Topics: This course provides an introduction to computational linguistics, from morphology (word formation) and syntax (sentence structure) to semantics (meaning), and natural language processing applications such as parsing, machine translation, generation and dialog systems.
Objectives: At the end of this course, students should have a good understanding of the research questions and methods used in different areas of natural language processing. Students should also be able to use this knowledge to implement simple natural language processing algorithms and applications. Students who take this course for 4 hours credit should also be able to understand and evaluate original research papers in natural language processing that build on and go beyond the textbook material covered in class.
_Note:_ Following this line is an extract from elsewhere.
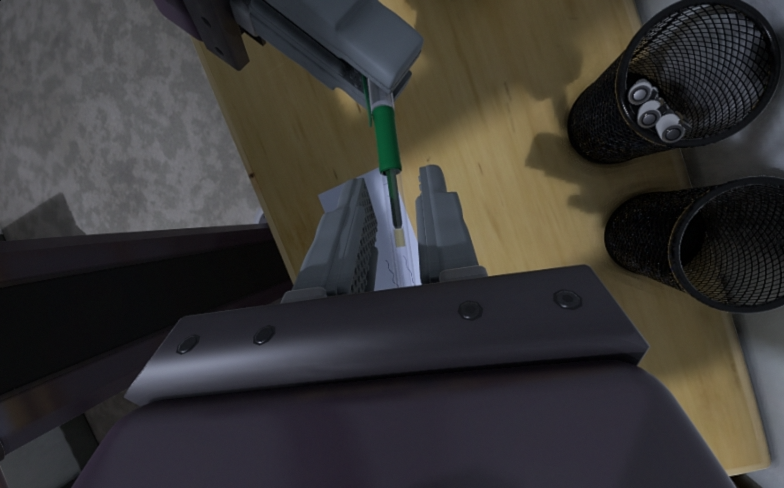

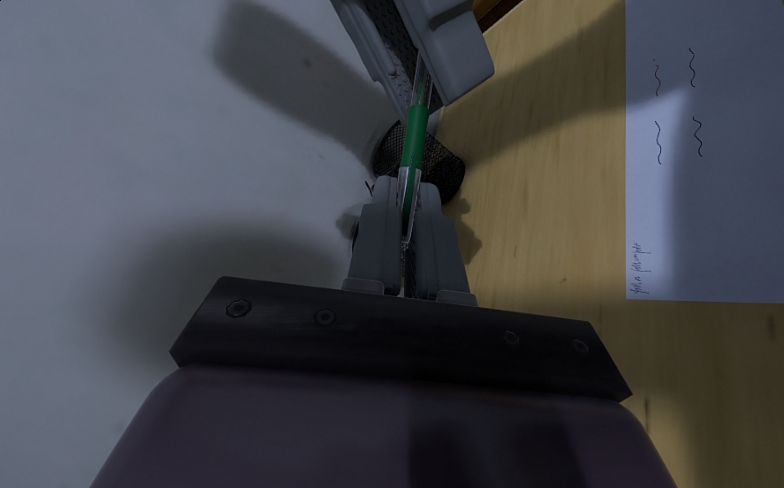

Readings: Many of our readings will come from the forthcoming 3rd edition of Jurafsky and Martin's Speech and Language Processing textbook. You can find PDFs of many chapters on that website. The 2nd edition used to be a required text for this class, and you may still find it useful (you may also want to check the errata pages). There are two copies of the 2nd edition on reserve at Grainger for this class. Required readings are listed on the Syllabus page along with the slides for each lecture.
Target audience and prerequisites: Advanced undergraduates and graduates with a background in formal language and automata theory (CS374 or equivalent). Programming experience is necessary for the assignments. The required programming language for all assignments is Python 3.5. Prior exposure to linguistics is not required.